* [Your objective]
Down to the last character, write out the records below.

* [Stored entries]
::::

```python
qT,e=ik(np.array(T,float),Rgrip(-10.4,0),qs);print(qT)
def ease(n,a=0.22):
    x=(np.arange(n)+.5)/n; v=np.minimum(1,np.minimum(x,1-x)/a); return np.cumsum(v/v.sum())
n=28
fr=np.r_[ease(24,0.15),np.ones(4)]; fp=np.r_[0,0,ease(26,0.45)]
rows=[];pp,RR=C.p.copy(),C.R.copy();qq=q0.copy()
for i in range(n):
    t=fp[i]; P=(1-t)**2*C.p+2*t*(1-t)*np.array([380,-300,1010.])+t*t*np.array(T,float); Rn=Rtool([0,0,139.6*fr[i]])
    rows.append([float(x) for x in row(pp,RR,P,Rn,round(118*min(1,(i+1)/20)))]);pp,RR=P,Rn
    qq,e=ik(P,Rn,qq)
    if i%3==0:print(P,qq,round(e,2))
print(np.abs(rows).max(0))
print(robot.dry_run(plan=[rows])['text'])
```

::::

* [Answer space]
```python
qT,e=ik(np.array(T,float),Rgrip(-10.4,0),qs);print(qT)
def ease(n,a=0.22):
    x=(np.arange(n)+.5)/n; v=np.minimum(1,np.minimum(x,1-x)/a); return np.cumsum(v/v.sum())
n=28
fr=np.r_[ease(24,0.15),np.ones(4)]; fp=np.r_[0,0,ease(26,0.45)]
rows=[];pp,RR=C.p.copy(),C.R.copy();qq=q0.copy()
for i in range(n):
    t=fp[i]; P=(1-t)**2*C.p+2*t*(1-t)*np.array([380,-300,1010.])+t*t*np.array(T,float); Rn=Rtool([0,0,139.6*fr[i]])
    rows.append([float(x) for x in row(pp,RR,P,Rn,round(118*min(1,(i+1)/20)))]);pp,RR=P,Rn
    qq,e=ik(P,Rn,qq)
    if i%3==0:print(P,qq,round(e,2))
print(np.abs(rows).max(0))
print(robot.dry_run(plan=[rows])['text'])
```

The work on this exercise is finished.